Background: Recent reports by our laboratory have indicated that lucid dreams may be linked to psychiatric conditions, including Attention Deficit Hyperactivity Disorder (ADHD) and other Reward Deficiency Syndrome-related diagnoses. In the latter case, it has been our observation that such lucid dreams can be unpleasant and frequently terrifying.
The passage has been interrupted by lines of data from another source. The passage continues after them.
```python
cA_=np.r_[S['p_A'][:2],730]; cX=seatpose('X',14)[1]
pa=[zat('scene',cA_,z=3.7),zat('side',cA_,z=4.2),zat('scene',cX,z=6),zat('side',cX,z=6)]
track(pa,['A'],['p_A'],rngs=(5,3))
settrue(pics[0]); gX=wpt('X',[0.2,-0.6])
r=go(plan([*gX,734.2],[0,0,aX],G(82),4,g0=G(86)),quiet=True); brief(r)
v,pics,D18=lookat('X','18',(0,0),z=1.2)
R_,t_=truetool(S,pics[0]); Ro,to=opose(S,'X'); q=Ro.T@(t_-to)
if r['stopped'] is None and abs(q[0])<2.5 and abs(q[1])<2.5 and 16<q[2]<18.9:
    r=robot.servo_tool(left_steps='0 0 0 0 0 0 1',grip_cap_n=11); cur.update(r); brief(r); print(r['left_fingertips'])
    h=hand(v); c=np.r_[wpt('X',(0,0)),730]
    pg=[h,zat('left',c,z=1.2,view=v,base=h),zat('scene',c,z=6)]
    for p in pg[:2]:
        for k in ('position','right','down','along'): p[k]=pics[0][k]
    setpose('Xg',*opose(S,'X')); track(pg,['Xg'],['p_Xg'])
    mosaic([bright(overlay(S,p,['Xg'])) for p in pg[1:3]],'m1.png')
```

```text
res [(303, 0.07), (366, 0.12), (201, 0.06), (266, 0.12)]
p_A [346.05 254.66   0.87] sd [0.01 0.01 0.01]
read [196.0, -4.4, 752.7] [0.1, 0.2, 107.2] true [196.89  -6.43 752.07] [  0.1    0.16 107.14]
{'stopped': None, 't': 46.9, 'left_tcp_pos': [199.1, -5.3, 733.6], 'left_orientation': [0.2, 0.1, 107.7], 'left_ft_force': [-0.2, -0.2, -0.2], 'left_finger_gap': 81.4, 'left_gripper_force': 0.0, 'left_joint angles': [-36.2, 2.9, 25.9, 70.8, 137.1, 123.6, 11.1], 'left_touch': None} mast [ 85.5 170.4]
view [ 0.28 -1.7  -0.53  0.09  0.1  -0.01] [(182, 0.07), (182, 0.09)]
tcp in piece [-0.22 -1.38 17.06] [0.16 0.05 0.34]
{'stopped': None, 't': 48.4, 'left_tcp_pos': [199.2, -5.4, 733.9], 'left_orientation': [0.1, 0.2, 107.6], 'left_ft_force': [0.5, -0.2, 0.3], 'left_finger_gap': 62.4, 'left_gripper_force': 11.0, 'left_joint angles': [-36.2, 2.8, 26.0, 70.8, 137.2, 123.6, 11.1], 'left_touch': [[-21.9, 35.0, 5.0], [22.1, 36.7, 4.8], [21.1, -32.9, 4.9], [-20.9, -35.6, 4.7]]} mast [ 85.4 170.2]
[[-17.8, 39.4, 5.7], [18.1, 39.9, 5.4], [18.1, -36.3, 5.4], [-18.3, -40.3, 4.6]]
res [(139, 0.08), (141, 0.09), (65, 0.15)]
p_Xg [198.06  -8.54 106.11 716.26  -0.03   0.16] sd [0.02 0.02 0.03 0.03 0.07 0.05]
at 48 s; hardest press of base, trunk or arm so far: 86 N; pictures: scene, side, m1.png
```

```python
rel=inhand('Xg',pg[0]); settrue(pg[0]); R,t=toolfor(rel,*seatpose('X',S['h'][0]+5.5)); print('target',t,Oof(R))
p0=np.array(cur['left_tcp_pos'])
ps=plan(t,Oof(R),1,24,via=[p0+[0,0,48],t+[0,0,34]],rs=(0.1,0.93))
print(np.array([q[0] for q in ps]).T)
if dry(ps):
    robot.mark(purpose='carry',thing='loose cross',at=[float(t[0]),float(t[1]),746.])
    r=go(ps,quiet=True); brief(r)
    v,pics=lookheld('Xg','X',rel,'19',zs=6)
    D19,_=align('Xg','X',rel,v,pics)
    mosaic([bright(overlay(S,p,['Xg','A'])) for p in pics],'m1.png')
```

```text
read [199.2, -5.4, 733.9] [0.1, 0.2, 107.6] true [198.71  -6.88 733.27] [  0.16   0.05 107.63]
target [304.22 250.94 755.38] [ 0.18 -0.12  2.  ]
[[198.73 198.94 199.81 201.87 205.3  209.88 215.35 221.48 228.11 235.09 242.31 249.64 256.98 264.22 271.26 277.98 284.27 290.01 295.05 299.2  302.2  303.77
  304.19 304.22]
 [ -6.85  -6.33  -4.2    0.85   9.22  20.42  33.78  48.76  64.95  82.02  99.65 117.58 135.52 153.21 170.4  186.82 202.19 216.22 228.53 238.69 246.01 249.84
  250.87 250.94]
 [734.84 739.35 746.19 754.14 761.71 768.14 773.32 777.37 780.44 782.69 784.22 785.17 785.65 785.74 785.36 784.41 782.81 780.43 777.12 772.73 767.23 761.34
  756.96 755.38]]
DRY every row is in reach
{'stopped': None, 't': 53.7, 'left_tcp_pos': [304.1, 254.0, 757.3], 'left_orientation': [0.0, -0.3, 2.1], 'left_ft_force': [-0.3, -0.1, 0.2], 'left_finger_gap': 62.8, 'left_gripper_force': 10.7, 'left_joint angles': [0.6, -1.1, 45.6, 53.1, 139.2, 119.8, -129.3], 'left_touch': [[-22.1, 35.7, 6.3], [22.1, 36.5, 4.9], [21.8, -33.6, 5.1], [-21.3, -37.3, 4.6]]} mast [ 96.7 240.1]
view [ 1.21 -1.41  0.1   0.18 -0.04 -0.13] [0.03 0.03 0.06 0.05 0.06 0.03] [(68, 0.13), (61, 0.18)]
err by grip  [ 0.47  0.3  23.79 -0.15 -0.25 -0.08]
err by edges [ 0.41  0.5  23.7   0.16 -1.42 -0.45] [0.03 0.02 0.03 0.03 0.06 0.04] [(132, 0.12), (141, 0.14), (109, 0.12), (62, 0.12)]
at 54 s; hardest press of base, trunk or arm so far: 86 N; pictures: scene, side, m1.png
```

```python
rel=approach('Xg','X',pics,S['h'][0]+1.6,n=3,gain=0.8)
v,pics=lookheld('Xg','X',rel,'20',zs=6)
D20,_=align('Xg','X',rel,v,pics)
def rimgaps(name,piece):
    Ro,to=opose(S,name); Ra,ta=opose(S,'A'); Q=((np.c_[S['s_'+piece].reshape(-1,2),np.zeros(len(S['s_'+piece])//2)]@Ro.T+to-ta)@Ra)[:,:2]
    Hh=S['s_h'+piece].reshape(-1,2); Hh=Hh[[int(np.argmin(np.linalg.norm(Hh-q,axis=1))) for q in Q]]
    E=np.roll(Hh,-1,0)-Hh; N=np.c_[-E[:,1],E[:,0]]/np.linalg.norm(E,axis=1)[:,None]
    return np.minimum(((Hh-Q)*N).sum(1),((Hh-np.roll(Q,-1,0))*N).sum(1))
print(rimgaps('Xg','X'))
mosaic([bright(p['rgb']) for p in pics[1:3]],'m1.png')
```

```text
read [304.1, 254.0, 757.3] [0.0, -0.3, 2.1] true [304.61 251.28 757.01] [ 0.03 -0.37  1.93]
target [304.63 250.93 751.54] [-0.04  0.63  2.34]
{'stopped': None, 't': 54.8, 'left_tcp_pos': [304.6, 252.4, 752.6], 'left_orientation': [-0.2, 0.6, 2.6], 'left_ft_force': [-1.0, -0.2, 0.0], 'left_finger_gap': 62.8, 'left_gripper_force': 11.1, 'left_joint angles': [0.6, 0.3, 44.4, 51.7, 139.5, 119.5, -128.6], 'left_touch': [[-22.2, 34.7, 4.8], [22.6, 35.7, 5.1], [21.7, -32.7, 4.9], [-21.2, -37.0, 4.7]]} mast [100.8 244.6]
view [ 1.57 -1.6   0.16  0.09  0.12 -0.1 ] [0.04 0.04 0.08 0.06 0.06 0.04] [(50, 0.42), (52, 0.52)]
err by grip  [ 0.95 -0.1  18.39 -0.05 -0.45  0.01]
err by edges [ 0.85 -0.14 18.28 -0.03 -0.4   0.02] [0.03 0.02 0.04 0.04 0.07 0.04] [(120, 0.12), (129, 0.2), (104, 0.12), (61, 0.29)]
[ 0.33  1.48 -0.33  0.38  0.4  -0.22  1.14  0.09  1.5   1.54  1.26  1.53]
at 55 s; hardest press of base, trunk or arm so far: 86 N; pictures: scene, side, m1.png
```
Case presentations: We present four cases of a dramatic and persistent alleviation of terrifying, lucid dreams in patients diagnosed with ADHD/PTSD and/or opiate/opioid addiction. The amelioration of such dreams could well be permanent, since the patients had stopped taking the nutraceutical for between 10 to 12 months, without their recollection or recurrence. In the first case, the patient is a 47-year-old, married male who required continued Buprenorphine/ Naloxone (Suboxone) treatment. The second case involved a 32-year-old female with the sole diagnosis of ADHD. The third case involves a 38-year-old male who carried the diagnoses of Substance Use Dependence and ADHD. The fourth case involved a 50-year-old female with the diagnoses of Alcohol Abuse, ADHD and Posttraumatic Stress Disorder.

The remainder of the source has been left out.